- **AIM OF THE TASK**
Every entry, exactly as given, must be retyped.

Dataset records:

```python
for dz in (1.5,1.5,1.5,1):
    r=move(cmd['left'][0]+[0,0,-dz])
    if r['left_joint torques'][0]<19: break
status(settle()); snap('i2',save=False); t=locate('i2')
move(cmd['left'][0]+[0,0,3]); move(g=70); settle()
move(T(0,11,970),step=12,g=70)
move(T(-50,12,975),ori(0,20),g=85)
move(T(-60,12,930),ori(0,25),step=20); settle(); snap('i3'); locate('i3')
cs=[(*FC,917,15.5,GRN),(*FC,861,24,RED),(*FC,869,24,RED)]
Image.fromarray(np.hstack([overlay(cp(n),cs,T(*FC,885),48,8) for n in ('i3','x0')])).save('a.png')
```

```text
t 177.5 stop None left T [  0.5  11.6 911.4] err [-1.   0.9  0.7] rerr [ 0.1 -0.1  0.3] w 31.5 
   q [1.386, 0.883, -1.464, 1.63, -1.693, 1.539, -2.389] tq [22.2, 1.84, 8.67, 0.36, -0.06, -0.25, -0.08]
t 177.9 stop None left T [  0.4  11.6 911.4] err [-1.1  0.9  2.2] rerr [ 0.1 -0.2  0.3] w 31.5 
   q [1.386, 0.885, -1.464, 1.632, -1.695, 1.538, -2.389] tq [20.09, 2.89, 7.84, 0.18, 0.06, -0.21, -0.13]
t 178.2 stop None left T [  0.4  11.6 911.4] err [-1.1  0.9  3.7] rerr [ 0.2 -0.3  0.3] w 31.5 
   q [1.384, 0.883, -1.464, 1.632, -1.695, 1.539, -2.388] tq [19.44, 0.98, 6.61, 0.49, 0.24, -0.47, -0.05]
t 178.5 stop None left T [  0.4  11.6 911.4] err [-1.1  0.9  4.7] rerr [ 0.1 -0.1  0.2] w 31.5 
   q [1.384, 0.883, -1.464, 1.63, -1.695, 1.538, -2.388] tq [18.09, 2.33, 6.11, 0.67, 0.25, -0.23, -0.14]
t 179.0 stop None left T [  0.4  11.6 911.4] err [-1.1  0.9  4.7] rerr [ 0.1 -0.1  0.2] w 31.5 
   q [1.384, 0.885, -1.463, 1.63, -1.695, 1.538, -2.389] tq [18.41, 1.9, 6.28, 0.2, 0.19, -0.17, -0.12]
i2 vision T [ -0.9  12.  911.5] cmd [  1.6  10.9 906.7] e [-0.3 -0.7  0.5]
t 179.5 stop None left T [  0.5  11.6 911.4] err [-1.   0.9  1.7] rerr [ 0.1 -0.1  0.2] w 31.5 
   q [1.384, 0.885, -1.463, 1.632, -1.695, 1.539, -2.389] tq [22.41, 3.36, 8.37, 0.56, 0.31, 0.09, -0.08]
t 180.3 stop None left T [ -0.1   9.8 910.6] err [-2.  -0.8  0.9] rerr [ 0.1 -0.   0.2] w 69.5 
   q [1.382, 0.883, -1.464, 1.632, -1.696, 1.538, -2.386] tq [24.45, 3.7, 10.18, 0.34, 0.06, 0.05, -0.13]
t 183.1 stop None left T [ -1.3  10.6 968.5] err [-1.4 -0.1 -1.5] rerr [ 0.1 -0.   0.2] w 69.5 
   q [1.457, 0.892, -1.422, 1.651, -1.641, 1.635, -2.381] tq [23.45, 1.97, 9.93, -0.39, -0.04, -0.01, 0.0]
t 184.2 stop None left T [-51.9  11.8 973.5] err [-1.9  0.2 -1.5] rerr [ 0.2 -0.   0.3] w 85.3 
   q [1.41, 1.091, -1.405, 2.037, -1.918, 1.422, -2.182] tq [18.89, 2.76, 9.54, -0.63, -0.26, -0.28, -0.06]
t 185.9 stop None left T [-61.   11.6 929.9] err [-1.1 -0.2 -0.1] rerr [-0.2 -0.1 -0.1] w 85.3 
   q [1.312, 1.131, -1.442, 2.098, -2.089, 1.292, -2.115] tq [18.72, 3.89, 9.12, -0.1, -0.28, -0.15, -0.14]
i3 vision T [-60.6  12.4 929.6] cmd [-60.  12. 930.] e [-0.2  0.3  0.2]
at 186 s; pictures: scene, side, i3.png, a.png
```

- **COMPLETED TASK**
```python
for dz in (1.5,1.5,1.5,1):
    r=move(cmd['left'][0]+[0,0,-dz])
    if r['left_joint torques'][0]<19: break
status(settle()); snap('i2',save=False); t=locate('i2')
move(cmd['left'][0]+[0,0,3]); move(g=70); settle()
move(T(0,11,970),step=12,g=70)
move(T(-50,12,975),ori(0,20),g=85)
move(T(-60,12,930),ori(0,25),step=20); settle(); snap('i3'); locate('i3')
cs=[(*FC,917,15.5,GRN),(*FC,861,24,RED),(*FC,869,24,RED)]
Image.fromarray(np.hstack([overlay(cp(n),cs,T(*FC,885),48,8) for n in ('i3','x0')])).save('a.png')
```

```text
t 177.5 stop None left T [  0.5  11.6 911.4] err [-1.   0.9  0.7] rerr [ 0.1 -0.1  0.3] w 31.5 
   q [1.386, 0.883, -1.464, 1.63, -1.693, 1.539, -2.389] tq [22.2, 1.84, 8.67, 0.36, -0.06, -0.25, -0.08]
t 177.9 stop None left T [  0.4  11.6 911.4] err [-1.1  0.9  2.2] rerr [ 0.1 -0.2  0.3] w 31.5 
   q [1.386, 0.885, -1.464, 1.632, -1.695, 1.538, -2.389] tq [20.09, 2.89, 7.84, 0.18, 0.06, -0.21, -0.13]
t 178.2 stop None left T [  0.4  11.6 911.4] err [-1.1  0.9  3.7] rerr [ 0.2 -0.3  0.3] w 31.5 
   q [1.384, 0.883, -1.464, 1.632, -1.695, 1.539, -2.388] tq [19.44, 0.98, 6.61, 0.49, 0.24, -0.47, -0.05]
t 178.5 stop None left T [  0.4  11.6 911.4] err [-1.1  0.9  4.7] rerr [ 0.1 -0.1  0.2] w 31.5 
   q [1.384, 0.883, -1.464, 1.63, -1.695, 1.538, -2.388] tq [18.09, 2.33, 6.11, 0.67, 0.25, -0.23, -0.14]
t 179.0 stop None left T [  0.4  11.6 911.4] err [-1.1  0.9  4.7] rerr [ 0.1 -0.1  0.2] w 31.5 
   q [1.384, 0.885, -1.463, 1.63, -1.695, 1.538, -2.389] tq [18.41, 1.9, 6.28, 0.2, 0.19, -0.17, -0.12]
i2 vision T [ -0.9  12.  911.5] cmd [  1.6  10.9 906.7] e [-0.3 -0.7  0.5]
t 179.5 stop None left T [  0.5  11.6 911.4] err [-1.   0.9  1.7] rerr [ 0.1 -0.1  0.2] w 31.5 
   q [1.384, 0.885, -1.463, 1.632, -1.695, 1.539, -2.389] tq [22.41, 3.36, 8.37, 0.56, 0.31, 0.09, -0.08]
t 180.3 stop None left T [ -0.1   9.8 910.6] err [-2.  -0.8  0.9] rerr [ 0.1 -0.   0.2] w 69.5 
   q [1.382, 0.883, -1.464, 1.632, -1.696, 1.538, -2.386] tq [24.45, 3.7, 10.18, 0.34, 0.06, 0.05, -0.13]
t 183.1 stop None left T [ -1.3  10.6 968.5] err [-1.4 -0.1 -1.5] rerr [ 0.1 -0.   0.2] w 69.5 
   q [1.457, 0.892, -1.422, 1.651, -1.641, 1.635, -2.381] tq [23.45, 1.97, 9.93, -0.39, -0.04, -0.01, 0.0]
t 184.2 stop None left T [-51.9  11.8 973.5] err [-1.9  0.2 -1.5] rerr [ 0.2 -0.   0.3] w 85.3 
   q [1.41, 1.091, -1.405, 2.037, -1.918, 1.422, -2.182] tq [18.89, 2.76, 9.54, -0.63, -0.26, -0.28, -0.06]
t 185.9 stop None left T [-61.   11.6 929.9] err [-1.1 -0.2 -0.1] rerr [-0.2 -0.1 -0.1] w 85.3 
   q [1.312, 1.131, -1.442, 2.098, -2.089, 1.292, -2.115] tq [18.72, 3.89, 9.12, -0.1, -0.28, -0.15, -0.14]
i3 vision T [-60.6  12.4 929.6] cmd [-60.  12. 930.] e [-0.2  0.3  0.2]
at 186 s; pictures: scene, side, i3.png, a.png
```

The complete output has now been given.